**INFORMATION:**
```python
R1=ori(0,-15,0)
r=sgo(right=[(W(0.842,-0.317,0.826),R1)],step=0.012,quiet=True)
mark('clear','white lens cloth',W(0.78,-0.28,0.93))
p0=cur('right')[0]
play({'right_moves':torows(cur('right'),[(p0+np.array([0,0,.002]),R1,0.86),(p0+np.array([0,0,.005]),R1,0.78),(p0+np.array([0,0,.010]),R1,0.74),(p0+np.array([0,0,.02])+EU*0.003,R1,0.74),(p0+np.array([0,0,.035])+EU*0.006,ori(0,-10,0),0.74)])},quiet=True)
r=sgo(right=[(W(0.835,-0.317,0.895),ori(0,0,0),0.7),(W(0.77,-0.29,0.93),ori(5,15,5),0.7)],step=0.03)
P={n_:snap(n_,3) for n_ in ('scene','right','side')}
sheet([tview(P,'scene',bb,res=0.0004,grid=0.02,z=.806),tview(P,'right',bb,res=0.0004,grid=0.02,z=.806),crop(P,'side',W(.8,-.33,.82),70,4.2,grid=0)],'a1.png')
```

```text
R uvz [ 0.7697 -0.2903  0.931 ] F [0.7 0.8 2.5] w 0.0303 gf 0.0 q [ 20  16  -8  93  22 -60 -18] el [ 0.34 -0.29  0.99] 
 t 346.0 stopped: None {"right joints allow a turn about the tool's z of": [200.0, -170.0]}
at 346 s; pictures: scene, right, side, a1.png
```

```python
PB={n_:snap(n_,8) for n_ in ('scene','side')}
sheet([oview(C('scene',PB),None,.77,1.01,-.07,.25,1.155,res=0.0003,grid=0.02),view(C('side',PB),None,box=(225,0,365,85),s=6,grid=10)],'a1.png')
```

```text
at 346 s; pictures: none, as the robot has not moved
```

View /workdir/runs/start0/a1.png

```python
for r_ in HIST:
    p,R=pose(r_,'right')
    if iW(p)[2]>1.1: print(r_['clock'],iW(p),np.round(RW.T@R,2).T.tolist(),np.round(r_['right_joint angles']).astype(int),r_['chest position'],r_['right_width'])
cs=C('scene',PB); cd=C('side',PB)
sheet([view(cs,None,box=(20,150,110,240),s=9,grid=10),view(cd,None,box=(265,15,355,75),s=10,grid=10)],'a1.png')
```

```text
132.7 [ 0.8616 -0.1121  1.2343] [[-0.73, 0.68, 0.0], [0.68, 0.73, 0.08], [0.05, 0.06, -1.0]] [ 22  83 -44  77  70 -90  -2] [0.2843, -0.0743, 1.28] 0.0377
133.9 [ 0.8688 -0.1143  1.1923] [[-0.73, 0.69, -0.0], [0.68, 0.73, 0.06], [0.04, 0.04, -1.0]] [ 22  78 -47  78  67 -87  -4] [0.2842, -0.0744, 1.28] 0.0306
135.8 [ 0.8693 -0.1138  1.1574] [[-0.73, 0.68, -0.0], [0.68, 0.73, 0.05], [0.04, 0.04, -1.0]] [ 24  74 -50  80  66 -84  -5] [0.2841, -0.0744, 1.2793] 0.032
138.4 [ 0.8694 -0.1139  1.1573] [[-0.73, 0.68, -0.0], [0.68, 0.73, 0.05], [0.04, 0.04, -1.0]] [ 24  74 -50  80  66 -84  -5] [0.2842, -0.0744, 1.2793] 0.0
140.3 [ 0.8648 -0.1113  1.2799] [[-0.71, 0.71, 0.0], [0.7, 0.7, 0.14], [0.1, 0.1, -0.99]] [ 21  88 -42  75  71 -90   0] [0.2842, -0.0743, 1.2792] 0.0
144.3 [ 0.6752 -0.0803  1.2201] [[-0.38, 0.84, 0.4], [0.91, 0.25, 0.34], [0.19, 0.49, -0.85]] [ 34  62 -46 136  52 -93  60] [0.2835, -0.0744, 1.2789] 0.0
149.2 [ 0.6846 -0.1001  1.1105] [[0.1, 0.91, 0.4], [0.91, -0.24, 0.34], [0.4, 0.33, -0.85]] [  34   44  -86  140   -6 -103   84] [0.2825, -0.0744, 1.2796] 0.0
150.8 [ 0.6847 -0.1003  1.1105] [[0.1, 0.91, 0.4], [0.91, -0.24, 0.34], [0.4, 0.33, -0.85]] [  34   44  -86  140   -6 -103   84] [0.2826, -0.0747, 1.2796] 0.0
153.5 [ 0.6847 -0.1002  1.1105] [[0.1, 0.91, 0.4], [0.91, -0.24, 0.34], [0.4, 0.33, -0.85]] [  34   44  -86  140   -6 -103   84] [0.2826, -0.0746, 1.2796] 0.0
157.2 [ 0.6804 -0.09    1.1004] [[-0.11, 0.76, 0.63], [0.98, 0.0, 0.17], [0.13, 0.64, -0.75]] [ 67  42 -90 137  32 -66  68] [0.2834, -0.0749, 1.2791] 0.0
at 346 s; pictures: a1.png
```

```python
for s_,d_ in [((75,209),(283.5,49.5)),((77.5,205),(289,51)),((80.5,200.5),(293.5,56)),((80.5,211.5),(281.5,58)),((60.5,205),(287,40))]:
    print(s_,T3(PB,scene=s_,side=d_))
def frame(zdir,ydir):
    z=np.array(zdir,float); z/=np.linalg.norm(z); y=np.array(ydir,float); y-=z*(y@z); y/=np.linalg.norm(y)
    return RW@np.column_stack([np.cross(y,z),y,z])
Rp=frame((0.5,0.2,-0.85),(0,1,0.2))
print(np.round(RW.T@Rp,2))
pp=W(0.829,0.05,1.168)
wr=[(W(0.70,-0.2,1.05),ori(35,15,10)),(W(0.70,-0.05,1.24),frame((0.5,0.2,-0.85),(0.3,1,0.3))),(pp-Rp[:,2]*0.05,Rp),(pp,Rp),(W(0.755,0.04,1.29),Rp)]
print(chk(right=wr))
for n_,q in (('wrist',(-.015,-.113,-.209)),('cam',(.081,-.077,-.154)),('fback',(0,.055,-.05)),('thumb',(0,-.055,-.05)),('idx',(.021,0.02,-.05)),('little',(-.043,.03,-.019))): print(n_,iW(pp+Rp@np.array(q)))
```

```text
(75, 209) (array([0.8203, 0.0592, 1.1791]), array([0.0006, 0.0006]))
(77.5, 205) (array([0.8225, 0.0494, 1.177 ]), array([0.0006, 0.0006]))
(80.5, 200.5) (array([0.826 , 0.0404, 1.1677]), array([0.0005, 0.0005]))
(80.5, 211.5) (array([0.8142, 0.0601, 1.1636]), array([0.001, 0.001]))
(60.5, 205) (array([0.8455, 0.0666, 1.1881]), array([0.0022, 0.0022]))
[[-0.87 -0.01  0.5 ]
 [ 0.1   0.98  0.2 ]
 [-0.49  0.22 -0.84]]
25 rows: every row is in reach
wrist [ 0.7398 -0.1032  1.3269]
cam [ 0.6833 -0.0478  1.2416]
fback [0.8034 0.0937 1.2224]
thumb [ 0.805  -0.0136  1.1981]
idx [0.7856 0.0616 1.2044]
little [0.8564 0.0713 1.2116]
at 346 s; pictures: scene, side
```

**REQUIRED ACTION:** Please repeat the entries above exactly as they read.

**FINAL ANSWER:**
```python
R1=ori(0,-15,0)
r=sgo(right=[(W(0.842,-0.317,0.826),R1)],step=0.012,quiet=True)
mark('clear','white lens cloth',W(0.78,-0.28,0.93))
p0=cur('right')[0]
play({'right_moves':torows(cur('right'),[(p0+np.array([0,0,.002]),R1,0.86),(p0+np.array([0,0,.005]),R1,0.78),(p0+np.array([0,0,.010]),R1,0.74),(p0+np.array([0,0,.02])+EU*0.003,R1,0.74),(p0+np.array([0,0,.035])+EU*0.006,ori(0,-10,0),0.74)])},quiet=True)
r=sgo(right=[(W(0.835,-0.317,0.895),ori(0,0,0),0.7),(W(0.77,-0.29,0.93),ori(5,15,5),0.7)],step=0.03)
P={n_:snap(n_,3) for n_ in ('scene','right','side')}
sheet([tview(P,'scene',bb,res=0.0004,grid=0.02,z=.806),tview(P,'right',bb,res=0.0004,grid=0.02,z=.806),crop(P,'side',W(.8,-.33,.82),70,4.2,grid=0)],'a1.png')
```

```text
R uvz [ 0.7697 -0.2903  0.931 ] F [0.7 0.8 2.5] w 0.0303 gf 0.0 q [ 20  16  -8  93  22 -60 -18] el [ 0.34 -0.29  0.99] 
 t 346.0 stopped: None {"right joints allow a turn about the tool's z of": [200.0, -170.0]}
at 346 s; pictures: scene, right, side, a1.png
```

```python
PB={n_:snap(n_,8) for n_ in ('scene','side')}
sheet([oview(C('scene',PB),None,.77,1.01,-.07,.25,1.155,res=0.0003,grid=0.02),view(C('side',PB),None,box=(225,0,365,85),s=6,grid=10)],'a1.png')
```

```text
at 346 s; pictures: none, as the robot has not moved
```

View /workdir/runs/start0/a1.png

```python
for r_ in HIST:
    p,R=pose(r_,'right')
    if iW(p)[2]>1.1: print(r_['clock'],iW(p),np.round(RW.T@R,2).T.tolist(),np.round(r_['right_joint angles']).astype(int),r_['chest position'],r_['right_width'])
cs=C('scene',PB); cd=C('side',PB)
sheet([view(cs,None,box=(20,150,110,240),s=9,grid=10),view(cd,None,box=(265,15,355,75),s=10,grid=10)],'a1.png')
```

```text
132.7 [ 0.8616 -0.1121  1.2343] [[-0.73, 0.68, 0.0], [0.68, 0.73, 0.08], [0.05, 0.06, -1.0]] [ 22  83 -44  77  70 -90  -2] [0.2843, -0.0743, 1.28] 0.0377
133.9 [ 0.8688 -0.1143  1.1923] [[-0.73, 0.69, -0.0], [0.68, 0.73, 0.06], [0.04, 0.04, -1.0]] [ 22  78 -47  78  67 -87  -4] [0.2842, -0.0744, 1.28] 0.0306
135.8 [ 0.8693 -0.1138  1.1574] [[-0.73, 0.68, -0.0], [0.68, 0.73, 0.05], [0.04, 0.04, -1.0]] [ 24  74 -50  80  66 -84  -5] [0.2841, -0.0744, 1.2793] 0.032
138.4 [ 0.8694 -0.1139  1.1573] [[-0.73, 0.68, -0.0], [0.68, 0.73, 0.05], [0.04, 0.04, -1.0]] [ 24  74 -50  80  66 -84  -5] [0.2842, -0.0744, 1.2793] 0.0
140.3 [ 0.8648 -0.1113  1.2799] [[-0.71, 0.71, 0.0], [0.7, 0.7, 0.14], [0.1, 0.1, -0.99]] [ 21  88 -42  75  71 -90   0] [0.2842, -0.0743, 1.2792] 0.0
144.3 [ 0.6752 -0.0803  1.2201] [[-0.38, 0.84, 0.4], [0.91, 0.25, 0.34], [0.19, 0.49, -0.85]] [ 34  62 -46 136  52 -93  60] [0.2835, -0.0744, 1.2789] 0.0
149.2 [ 0.6846 -0.1001  1.1105] [[0.1, 0.91, 0.4], [0.91, -0.24, 0.34], [0.4, 0.33, -0.85]] [  34   44  -86  140   -6 -103   84] [0.2825, -0.0744, 1.2796] 0.0
150.8 [ 0.6847 -0.1003  1.1105] [[0.1, 0.91, 0.4], [0.91, -0.24, 0.34], [0.4, 0.33, -0.85]] [  34   44  -86  140   -6 -103   84] [0.2826, -0.0747, 1.2796] 0.0
153.5 [ 0.6847 -0.1002  1.1105] [[0.1, 0.91, 0.4], [0.91, -0.24, 0.34], [0.4, 0.33, -0.85]] [  34   44  -86  140   -6 -103   84] [0.2826, -0.0746, 1.2796] 0.0
157.2 [ 0.6804 -0.09    1.1004] [[-0.11, 0.76, 0.63], [0.98, 0.0, 0.17], [0.13, 0.64, -0.75]] [ 67  42 -90 137  32 -66  68] [0.2834, -0.0749, 1.2791] 0.0
at 346 s; pictures: a1.png
```

```python
for s_,d_ in [((75,209),(283.5,49.5)),((77.5,205),(289,51)),((80.5,200.5),(293.5,56)),((80.5,211.5),(281.5,58)),((60.5,205),(287,40))]:
    print(s_,T3(PB,scene=s_,side=d_))
def frame(zdir,ydir):
    z=np.array(zdir,float); z/=np.linalg.norm(z); y=np.array(ydir,float); y-=z*(y@z); y/=np.linalg.norm(y)
    return RW@np.column_stack([np.cross(y,z),y,z])
Rp=frame((0.5,0.2,-0.85),(0,1,0.2))
print(np.round(RW.T@Rp,2))
pp=W(0.829,0.05,1.168)
wr=[(W(0.70,-0.2,1.05),ori(35,15,10)),(W(0.70,-0.05,1.24),frame((0.5,0.2,-0.85),(0.3,1,0.3))),(pp-Rp[:,2]*0.05,Rp),(pp,Rp),(W(0.755,0.04,1.29),Rp)]
print(chk(right=wr))
for n_,q in (('wrist',(-.015,-.113,-.209)),('cam',(.081,-.077,-.154)),('fback',(0,.055,-.05)),('thumb',(0,-.055,-.05)),('idx',(.021,0.02,-.05)),('little',(-.043,.03,-.019))): print(n_,iW(pp+Rp@np.array(q)))
```

```text
(75, 209) (array([0.8203, 0.0592, 1.1791]), array([0.0006, 0.0006]))
(77.5, 205) (array([0.8225, 0.0494, 1.177 ]), array([0.0006, 0.0006]))
(80.5, 200.5) (array([0.826 , 0.0404, 1.1677]), array([0.0005, 0.0005]))
(80.5, 211.5) (array([0.8142, 0.0601, 1.1636]), array([0.001, 0.001]))
(60.5, 205) (array([0.8455, 0.0666, 1.1881]), array([0.0022, 0.0022]))
[[-0.87 -0.01  0.5 ]
 [ 0.1   0.98  0.2 ]
 [-0.49  0.22 -0.84]]
25 rows: every row is in reach
wrist [ 0.7398 -0.1032  1.3269]
cam [ 0.6833 -0.0478  1.2416]
fback [0.8034 0.0937 1.2224]
thumb [ 0.805  -0.0136  1.1981]
idx [0.7856 0.0616 1.2044]
little [0.8564 0.0713 1.2116]
at 346 s; pictures: scene, side
```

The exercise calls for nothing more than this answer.